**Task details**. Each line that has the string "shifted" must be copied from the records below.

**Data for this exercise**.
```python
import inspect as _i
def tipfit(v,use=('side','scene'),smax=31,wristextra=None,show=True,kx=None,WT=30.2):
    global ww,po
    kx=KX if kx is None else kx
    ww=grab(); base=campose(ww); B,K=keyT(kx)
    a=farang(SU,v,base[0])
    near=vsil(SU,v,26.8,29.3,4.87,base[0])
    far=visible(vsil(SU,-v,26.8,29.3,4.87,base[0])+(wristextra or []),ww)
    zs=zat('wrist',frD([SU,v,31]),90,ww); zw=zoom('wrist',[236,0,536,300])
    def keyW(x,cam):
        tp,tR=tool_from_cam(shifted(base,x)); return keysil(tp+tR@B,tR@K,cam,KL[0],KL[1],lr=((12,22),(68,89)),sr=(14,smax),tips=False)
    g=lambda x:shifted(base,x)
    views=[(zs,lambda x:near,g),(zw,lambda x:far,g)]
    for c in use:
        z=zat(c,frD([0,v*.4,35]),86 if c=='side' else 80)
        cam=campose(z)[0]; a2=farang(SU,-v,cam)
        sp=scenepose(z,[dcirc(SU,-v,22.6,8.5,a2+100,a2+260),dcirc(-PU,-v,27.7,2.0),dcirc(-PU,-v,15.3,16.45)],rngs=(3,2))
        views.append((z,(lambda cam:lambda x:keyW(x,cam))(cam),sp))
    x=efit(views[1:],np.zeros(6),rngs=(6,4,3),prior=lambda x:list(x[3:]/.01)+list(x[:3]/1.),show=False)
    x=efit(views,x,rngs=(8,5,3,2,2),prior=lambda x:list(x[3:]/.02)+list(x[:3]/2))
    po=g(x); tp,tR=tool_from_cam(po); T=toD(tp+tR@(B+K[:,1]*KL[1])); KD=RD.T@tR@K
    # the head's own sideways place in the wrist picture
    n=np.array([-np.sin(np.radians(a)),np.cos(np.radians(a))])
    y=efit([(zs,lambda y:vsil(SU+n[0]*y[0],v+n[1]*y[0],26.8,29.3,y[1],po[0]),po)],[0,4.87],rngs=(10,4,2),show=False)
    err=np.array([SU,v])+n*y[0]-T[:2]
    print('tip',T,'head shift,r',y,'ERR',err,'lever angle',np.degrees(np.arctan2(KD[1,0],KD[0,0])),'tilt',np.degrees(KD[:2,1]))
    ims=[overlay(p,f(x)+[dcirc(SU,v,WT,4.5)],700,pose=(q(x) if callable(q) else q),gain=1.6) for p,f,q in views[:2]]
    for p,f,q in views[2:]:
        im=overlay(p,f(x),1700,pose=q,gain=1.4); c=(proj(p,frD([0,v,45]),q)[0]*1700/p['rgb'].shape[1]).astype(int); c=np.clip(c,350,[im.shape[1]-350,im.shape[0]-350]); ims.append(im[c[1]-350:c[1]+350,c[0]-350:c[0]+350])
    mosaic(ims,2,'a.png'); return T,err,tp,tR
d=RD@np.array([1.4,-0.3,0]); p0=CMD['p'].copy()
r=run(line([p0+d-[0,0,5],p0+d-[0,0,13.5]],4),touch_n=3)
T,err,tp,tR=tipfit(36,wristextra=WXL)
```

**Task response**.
        tp,tR=tool_from_cam(shifted(base,x)); return keysil(tp+tR@B,tR@K,cam,KL[0],KL[1],lr=((12,22),(68,89)),sr=(14,smax),tips=False)
    g=lambda x:shifted(base,x)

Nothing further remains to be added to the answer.